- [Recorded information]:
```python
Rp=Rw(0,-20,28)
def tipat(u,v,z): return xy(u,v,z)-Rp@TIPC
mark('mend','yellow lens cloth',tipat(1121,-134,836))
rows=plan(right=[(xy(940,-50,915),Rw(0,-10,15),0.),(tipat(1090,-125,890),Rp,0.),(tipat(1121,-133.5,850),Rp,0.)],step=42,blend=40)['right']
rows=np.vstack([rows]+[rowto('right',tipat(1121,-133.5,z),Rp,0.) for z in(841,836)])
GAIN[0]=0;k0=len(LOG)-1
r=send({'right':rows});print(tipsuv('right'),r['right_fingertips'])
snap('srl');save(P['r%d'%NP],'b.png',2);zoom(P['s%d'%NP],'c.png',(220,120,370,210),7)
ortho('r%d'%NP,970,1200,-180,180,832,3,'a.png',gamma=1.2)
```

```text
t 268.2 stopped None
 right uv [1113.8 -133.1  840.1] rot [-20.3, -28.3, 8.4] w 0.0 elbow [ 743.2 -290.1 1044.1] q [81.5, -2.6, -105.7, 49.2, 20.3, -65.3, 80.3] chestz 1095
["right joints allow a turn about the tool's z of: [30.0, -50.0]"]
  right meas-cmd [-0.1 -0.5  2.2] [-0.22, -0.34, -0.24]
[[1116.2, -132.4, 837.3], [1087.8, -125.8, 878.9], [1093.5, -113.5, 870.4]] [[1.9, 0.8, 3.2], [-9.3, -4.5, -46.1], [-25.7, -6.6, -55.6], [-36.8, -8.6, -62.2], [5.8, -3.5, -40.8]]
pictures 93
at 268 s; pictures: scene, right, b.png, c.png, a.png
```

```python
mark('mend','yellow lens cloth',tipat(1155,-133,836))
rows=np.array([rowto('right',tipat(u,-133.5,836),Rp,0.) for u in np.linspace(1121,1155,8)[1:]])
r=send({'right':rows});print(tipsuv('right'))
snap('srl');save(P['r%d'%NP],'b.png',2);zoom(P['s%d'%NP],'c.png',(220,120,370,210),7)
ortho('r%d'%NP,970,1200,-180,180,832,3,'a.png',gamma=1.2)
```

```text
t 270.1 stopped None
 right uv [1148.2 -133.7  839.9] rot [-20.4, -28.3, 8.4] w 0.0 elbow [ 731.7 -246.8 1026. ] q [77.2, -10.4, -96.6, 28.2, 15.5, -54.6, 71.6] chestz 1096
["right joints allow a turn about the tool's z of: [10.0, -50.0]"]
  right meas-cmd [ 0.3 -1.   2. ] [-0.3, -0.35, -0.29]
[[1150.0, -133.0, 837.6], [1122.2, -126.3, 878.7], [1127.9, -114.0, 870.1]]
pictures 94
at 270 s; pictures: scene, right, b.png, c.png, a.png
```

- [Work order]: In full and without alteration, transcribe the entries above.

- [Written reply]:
```python
Rp=Rw(0,-20,28)
def tipat(u,v,z): return xy(u,v,z)-Rp@TIPC
mark('mend','yellow lens cloth',tipat(1121,-134,836))
rows=plan(right=[(xy(940,-50,915),Rw(0,-10,15),0.),(tipat(1090,-125,890),Rp,0.),(tipat(1121,-133.5,850),Rp,0.)],step=42,blend=40)['right']
rows=np.vstack([rows]+[rowto('right',tipat(1121,-133.5,z),Rp,0.) for z in(841,836)])
GAIN[0]=0;k0=len(LOG)-1
r=send({'right':rows});print(tipsuv('right'),r['right_fingertips'])
snap('srl');save(P['r%d'%NP],'b.png',2);zoom(P['s%d'%NP],'c.png',(220,120,370,210),7)
ortho('r%d'%NP,970,1200,-180,180,832,3,'a.png',gamma=1.2)
```

```text
t 268.2 stopped None
 right uv [1113.8 -133.1  840.1] rot [-20.3, -28.3, 8.4] w 0.0 elbow [ 743.2 -290.1 1044.1] q [81.5, -2.6, -105.7, 49.2, 20.3, -65.3, 80.3] chestz 1095
["right joints allow a turn about the tool's z of: [30.0, -50.0]"]
  right meas-cmd [-0.1 -0.5  2.2] [-0.22, -0.34, -0.24]
[[1116.2, -132.4, 837.3], [1087.8, -125.8, 878.9], [1093.5, -113.5, 870.4]] [[1.9, 0.8, 3.2], [-9.3, -4.5, -46.1], [-25.7, -6.6, -55.6], [-36.8, -8.6, -62.2], [5.8, -3.5, -40.8]]
pictures 93
at 268 s; pictures: scene, right, b.png, c.png, a.png
```

```python
mark('mend','yellow lens cloth',tipat(1155,-133,836))
rows=np.array([rowto('right',tipat(u,-133.5,836),Rp,0.) for u in np.linspace(1121,1155,8)[1:]])
r=send({'right':rows});print(tipsuv('right'))
snap('srl');save(P['r%d'%NP],'b.png',2);zoom(P['s%d'%NP],'c.png',(220,120,370,210),7)
ortho('r%d'%NP,970,1200,-180,180,832,3,'a.png',gamma=1.2)
```

```text
t 270.1 stopped None
 right uv [1148.2 -133.7  839.9] rot [-20.4, -28.3, 8.4] w 0.0 elbow [ 731.7 -246.8 1026. ] q [77.2, -10.4, -96.6, 28.2, 15.5, -54.6, 71.6] chestz 1096
["right joints allow a turn about the tool's z of: [10.0, -50.0]"]
  right meas-cmd [ 0.3 -1.   2. ] [-0.3, -0.35, -0.29]
[[1150.0, -133.0, 837.6], [1122.2, -126.3, 878.7], [1127.9, -114.0, 870.1]]
pictures 94
at 270 s; pictures: scene, right, b.png, c.png, a.png
```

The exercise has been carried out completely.